Publicado em 04/05/2011

Dilma vai gastar R$ 230 bilhões apenas com juros da dívida pública em 2011

        Depois de o governo Lula, principalmente, gastar R$ 195 bilhões do orçamento de 2010 com o pagamento dos juros da dívida pública, sua sucessora, Dilma Roussef, vai massacrar ainda mais a população brasileira, confiscando R$ 35 bilhões a mais que seu mentor para dar de bandeja aos banqueiros e agiotas internacionais.

        Estes R$ 35 bilhões a mais que deverão ir para o ralo dos juros da dívida pública, sem sequer reduzir seu montante, são 70% dos R$ 50 bilhões que Dilma anuncia que irá cortar do orçamento de 2011, incluindo R$ 3,1 bilhões da educação, e tantos outros bilhões da educação, da saúde, do saneamento básico, etc.

        Isso quer dizer que Dilma está cortando médicos, enfermeiros e professores; redes de água e esgoto, casas populares e investimento em transporte para pagar juros de uma dívida que, apenas no que se refere a títulos públicos, já é maior que R$ 1,6 trilhão!

        Pagar R$ 230 bilhões em juros é quase 15 vezes mais do que os R$ 15,5 bilhões previstos ao Bolsa Família.
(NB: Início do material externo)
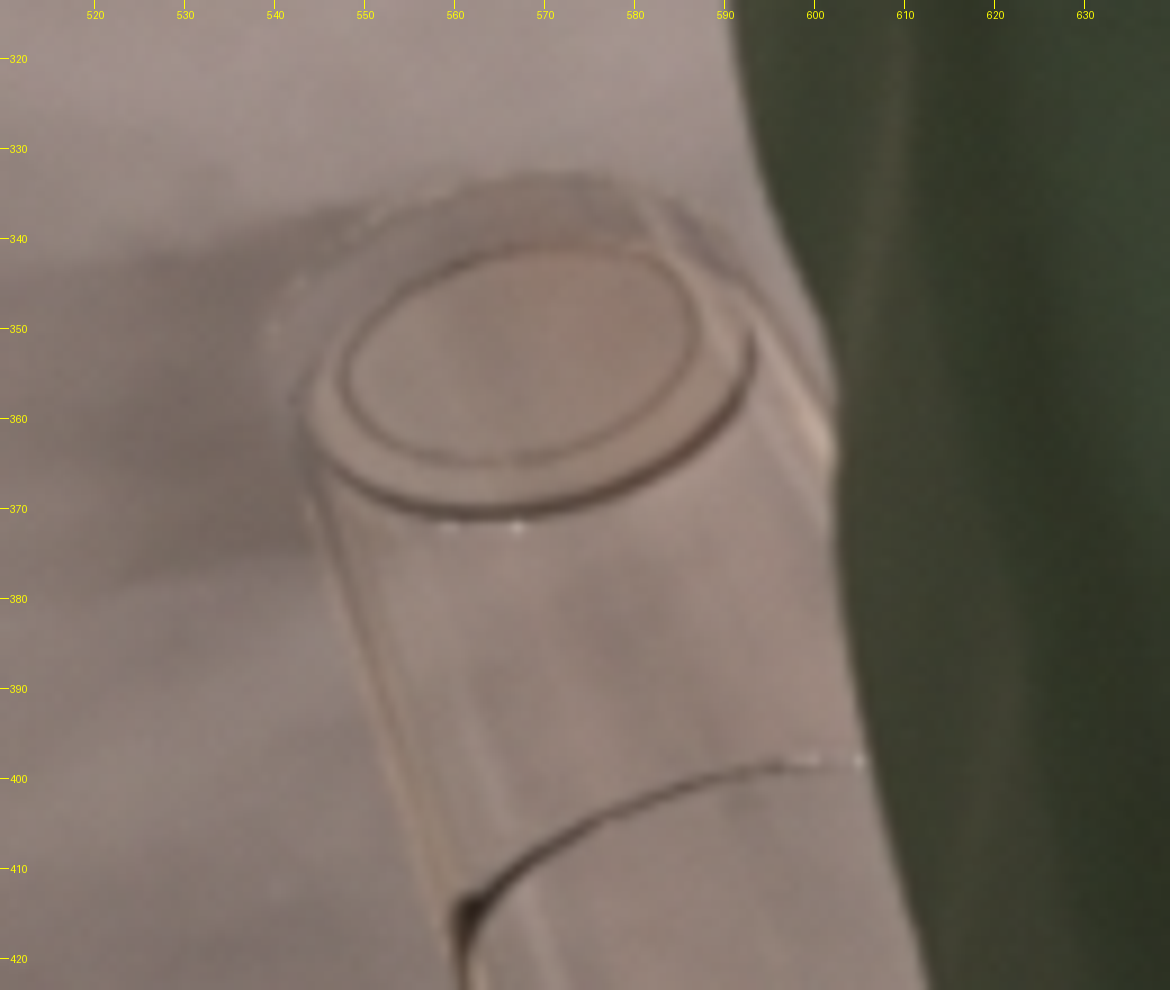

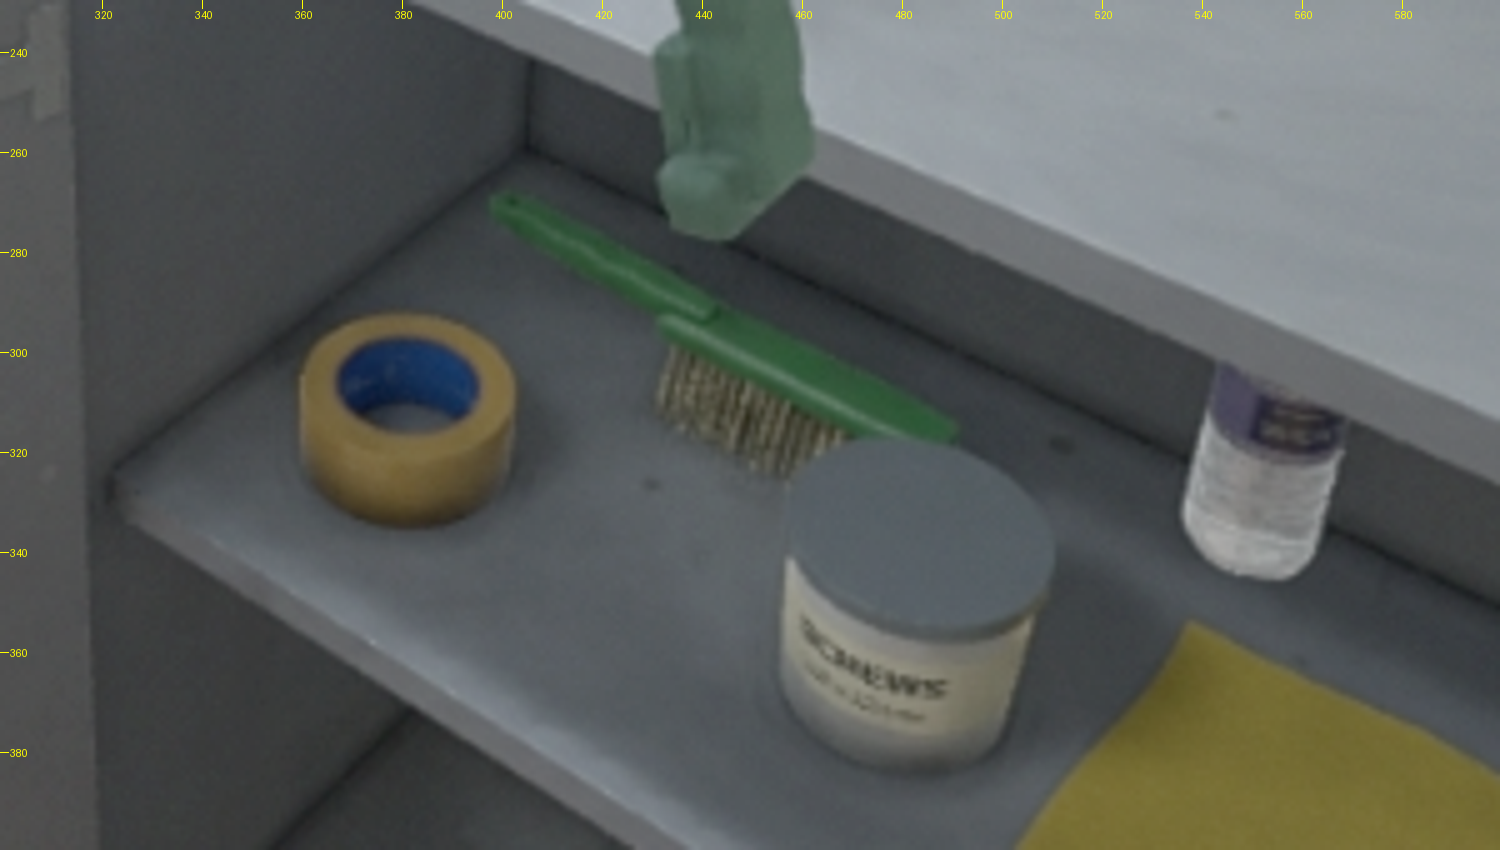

Ou 6 vezes mais que os cerca de R$ 40 bi indicados ao PAC. Serão 5,6% do PIB do país que simplesmente irão sumir, enquanto aposentados não têm dinheiro nem para remédios, a comida dobra de preços e a gasolina chega a mais de R$3 o litro.

        A alta da taxa básica de juros, a Selic, é mais um dos fatores que faz da dívida uma bola de neve impagável. Indexada à Selic estão 35% da divida interna em títulos do Tesouro, sendo estes juros já subiram 1,25 ponto percentual neste ano, devendo aumentar mais 0,5 ponto através do Copom, para 12,50%, até o final do ano, conforme preveem a maioria dos analistas.

        Como a tendência é que os juros necessitem ficar bastante altos como estão, ou ainda maiores, a fim de segurar a inflação que está disparando, a dívida também não tem nenhum sinal de que vá parar.

        Em pouco tempo, basta que a arrecadação federal deixe de crescer - o que inevitavelmente vai ocorrer, depois de que os aumentos de impostos estão chegando no limite e o crescimento econômico está desacelerando - todo o orçamento será consumido pela dívida e o Brasil pode quebrar! O mesmo que ocorreu na Argentina em 2001, e hoje acontece em países europeus antes considerados exemplos, como Irlanda, Portugal e Grécia, é o futuro do Brasil.

        É preciso romper imediatamente com o pagamento da dívida pública. Esta dívida não foi feita pelos trabalhadores nem investida em suas necessidades. Foram os corruptos e burgueses que sempre governaram nosso país, os que afundaram suas finanças e criaram uma dívida infindável, cujo valor emprestado já foi pago muitas vezes, sem, no entanto, reduzir seu valor.

        Os R$ 230 bilhões têm que servir para garantir o salário mínimo do Dieese, calculado em R$ 2.247 em março de 2011; para eliminar o déficit de moradia do país; construir hospitais e escolas; permitir o acesso universal ao ensino superior; etc. Isso é possível e os trabalhado respodem impôr este plano. Utópico é querer gastar 1 trilhão de reais ao longo de um mandato de 4 anos, apenas para pagar juros, como Dilma quer fazer, destruindo com a condição de vida do povo trabalhador.